Evaluate
$\lim _{x \rightarrow 2}\left(\frac{x^{2}-4}{\sqrt{x+2}-\sqrt{3 x-2}}\right)$
To evaluate:
$\lim _{x \rightarrow 2} \frac{x^{2}-4}{\sqrt{x+2}-\sqrt{3 x-2}}$
Formula used: L'Hospital's rule
Let $f(x)$ and $g(x)$ be two functions which are differentiable on an open interval I except at a point a where
$\lim _{x \rightarrow a} \mathrm{f}(\mathrm{x})=\lim _{x \rightarrow a} \mathrm{~g}(\mathrm{x})=0$ or $\pm \infty$
then
$\lim _{x \rightarrow a} \frac{\mathrm{f}(\mathrm{x})}{\mathrm{g}(\mathrm{x})}=\lim _{x \rightarrow a} \frac{\mathrm{f}^{\prime}(\mathrm{x})}{\mathrm{g}^{\prime}(\mathrm{x})}$
As $x \rightarrow 0$, we have
$\lim _{x \rightarrow 2} \frac{x^{2}-4}{\sqrt{x+2}-\sqrt{3 x-2}}=\frac{0}{0}$
This represents an indeterminate form.
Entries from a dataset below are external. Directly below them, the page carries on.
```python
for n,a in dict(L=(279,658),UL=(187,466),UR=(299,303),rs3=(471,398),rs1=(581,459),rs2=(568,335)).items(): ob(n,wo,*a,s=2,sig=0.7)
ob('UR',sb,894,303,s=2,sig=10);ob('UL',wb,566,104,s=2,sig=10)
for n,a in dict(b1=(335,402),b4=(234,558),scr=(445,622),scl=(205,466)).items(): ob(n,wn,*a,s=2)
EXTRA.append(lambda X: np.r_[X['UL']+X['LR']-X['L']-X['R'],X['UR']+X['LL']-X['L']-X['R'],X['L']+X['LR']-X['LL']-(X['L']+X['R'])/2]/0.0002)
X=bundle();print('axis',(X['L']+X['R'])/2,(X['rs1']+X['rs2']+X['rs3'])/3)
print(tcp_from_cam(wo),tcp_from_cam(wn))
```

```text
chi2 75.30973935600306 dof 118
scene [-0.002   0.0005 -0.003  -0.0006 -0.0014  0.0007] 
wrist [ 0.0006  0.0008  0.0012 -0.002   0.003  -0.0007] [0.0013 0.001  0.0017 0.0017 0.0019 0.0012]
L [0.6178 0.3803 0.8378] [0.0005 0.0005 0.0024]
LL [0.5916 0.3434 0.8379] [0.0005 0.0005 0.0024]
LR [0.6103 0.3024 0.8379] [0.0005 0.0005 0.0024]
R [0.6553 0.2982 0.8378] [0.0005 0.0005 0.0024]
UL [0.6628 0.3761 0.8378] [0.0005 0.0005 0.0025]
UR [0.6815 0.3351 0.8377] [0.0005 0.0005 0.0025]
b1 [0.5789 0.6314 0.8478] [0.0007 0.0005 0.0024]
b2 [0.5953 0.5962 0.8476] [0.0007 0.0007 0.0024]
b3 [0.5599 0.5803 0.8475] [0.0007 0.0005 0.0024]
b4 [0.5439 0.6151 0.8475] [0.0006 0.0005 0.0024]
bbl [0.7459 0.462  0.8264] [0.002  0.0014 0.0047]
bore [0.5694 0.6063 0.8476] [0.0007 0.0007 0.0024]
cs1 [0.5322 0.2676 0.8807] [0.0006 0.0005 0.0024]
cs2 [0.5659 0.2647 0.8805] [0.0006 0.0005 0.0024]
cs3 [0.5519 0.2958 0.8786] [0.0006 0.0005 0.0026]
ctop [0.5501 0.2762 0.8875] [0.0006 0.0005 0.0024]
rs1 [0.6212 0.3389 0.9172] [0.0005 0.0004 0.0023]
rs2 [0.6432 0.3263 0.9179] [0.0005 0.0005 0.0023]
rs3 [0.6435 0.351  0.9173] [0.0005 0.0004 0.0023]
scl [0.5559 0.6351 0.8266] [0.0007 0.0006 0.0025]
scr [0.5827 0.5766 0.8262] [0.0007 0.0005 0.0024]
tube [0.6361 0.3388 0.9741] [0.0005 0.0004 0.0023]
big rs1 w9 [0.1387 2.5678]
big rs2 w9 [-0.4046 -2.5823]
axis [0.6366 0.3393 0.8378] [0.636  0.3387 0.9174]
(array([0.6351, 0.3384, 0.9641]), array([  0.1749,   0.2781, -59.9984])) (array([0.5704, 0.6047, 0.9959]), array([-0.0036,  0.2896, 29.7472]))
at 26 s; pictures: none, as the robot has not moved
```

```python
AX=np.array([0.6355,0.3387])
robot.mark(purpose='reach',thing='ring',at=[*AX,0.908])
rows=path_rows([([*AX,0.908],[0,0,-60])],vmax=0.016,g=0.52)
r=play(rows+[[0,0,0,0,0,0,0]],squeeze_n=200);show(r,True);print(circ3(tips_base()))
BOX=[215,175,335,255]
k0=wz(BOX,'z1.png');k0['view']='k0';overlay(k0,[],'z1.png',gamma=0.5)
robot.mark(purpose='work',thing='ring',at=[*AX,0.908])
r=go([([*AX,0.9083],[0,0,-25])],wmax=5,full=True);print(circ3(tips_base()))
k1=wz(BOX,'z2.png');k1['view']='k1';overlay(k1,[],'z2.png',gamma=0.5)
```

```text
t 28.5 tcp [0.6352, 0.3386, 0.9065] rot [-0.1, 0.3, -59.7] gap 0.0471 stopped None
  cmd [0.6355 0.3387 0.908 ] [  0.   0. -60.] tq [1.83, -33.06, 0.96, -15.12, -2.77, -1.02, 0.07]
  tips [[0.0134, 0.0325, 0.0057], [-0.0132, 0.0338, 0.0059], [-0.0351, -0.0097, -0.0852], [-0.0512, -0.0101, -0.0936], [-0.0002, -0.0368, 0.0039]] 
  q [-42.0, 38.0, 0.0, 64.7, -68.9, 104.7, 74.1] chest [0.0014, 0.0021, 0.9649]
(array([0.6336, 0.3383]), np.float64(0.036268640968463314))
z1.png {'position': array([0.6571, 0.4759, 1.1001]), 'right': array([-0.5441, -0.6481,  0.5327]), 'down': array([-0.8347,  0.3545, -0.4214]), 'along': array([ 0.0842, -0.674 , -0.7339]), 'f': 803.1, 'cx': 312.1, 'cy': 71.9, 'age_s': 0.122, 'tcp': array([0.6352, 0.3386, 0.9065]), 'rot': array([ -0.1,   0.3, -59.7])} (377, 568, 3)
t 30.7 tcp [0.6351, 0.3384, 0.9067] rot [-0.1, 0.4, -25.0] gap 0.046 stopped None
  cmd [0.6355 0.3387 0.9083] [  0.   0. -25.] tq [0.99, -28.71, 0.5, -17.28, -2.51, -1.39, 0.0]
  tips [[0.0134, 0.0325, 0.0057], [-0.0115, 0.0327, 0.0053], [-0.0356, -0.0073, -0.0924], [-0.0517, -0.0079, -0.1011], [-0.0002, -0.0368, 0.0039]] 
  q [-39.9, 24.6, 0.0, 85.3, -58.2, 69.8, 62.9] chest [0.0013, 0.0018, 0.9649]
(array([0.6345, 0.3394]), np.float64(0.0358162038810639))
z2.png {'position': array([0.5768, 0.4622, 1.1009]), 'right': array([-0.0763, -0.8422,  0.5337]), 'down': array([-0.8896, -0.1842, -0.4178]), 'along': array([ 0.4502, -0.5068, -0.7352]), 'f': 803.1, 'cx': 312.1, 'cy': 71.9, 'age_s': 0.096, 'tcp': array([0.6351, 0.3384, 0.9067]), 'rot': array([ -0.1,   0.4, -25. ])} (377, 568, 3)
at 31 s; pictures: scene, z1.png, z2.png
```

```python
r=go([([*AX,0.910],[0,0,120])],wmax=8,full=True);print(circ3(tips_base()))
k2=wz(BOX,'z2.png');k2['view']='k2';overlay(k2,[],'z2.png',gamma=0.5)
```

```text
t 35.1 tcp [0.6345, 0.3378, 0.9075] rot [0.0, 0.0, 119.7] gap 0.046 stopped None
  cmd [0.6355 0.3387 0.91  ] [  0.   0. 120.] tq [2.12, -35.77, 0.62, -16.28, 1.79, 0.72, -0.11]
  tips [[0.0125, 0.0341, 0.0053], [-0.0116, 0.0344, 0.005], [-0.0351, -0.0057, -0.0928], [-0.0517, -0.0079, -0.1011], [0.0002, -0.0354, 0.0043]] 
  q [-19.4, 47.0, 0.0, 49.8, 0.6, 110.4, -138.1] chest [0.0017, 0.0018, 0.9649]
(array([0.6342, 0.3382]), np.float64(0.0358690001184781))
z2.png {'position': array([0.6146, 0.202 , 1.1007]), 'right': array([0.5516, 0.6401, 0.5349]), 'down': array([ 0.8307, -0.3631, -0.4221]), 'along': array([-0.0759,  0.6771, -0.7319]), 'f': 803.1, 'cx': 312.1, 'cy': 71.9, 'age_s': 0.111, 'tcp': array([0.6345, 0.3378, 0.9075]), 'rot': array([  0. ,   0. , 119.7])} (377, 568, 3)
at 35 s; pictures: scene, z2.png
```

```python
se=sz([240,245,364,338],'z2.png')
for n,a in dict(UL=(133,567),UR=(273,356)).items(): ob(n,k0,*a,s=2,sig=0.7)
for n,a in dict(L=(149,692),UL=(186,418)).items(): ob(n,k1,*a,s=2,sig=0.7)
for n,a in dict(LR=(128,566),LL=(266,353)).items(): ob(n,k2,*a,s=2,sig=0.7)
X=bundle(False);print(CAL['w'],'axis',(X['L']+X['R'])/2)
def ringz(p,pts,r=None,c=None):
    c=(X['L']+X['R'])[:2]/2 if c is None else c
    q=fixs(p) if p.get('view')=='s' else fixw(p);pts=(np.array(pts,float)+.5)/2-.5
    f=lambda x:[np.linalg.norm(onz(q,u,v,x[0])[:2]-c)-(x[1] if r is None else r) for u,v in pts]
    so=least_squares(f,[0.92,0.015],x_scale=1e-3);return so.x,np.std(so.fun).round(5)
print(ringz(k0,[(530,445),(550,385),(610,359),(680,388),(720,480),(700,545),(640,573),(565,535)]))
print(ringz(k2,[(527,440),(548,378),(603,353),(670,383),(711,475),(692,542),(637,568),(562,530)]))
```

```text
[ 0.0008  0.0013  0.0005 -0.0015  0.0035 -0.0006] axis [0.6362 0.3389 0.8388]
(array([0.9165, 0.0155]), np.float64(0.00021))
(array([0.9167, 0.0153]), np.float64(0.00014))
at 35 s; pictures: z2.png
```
Thus applying L'Hospital's rule, we get
$\lim _{x \rightarrow 2} \frac{x^{2}-4}{\sqrt{x+2}-\sqrt{3 x-2}}=\lim _{x \rightarrow 2} \frac{\frac{d}{d x}\left(x^{2}-4\right)}{d x}(\sqrt{x+2}-\sqrt{3 x-2})$
$\lim _{x \rightarrow 2} \frac{x^{2}-4}{\sqrt{x+2}-\sqrt{3 x-2}}=\lim _{x \rightarrow 2} \frac{1}{2 \sqrt{x+2}-\frac{2 x}{2 \sqrt{3 x-2}}}$
$\lim _{x \rightarrow 2} \frac{x^{2}-4}{\sqrt{x+2}-\sqrt{3 x-2}}=\frac{4}{\frac{1}{2 \sqrt{2+2}}-\frac{3}{2 \sqrt{6-2}}}$
$\lim _{x \rightarrow 2} \frac{x^{2}-4}{\sqrt{x+2}-\sqrt{3 x-2}}=\frac{8}{\frac{1}{2}-\frac{3}{2}}$
$\lim _{x \rightarrow 2} \frac{x^{2}-4}{\sqrt{x+2}-\sqrt{3 x-2}}=-8$
Thus, the value of $\lim _{x \rightarrow 2} \frac{x^{2}-4}{\sqrt{x+2}-\sqrt{3 x-2}}$ is $-8$.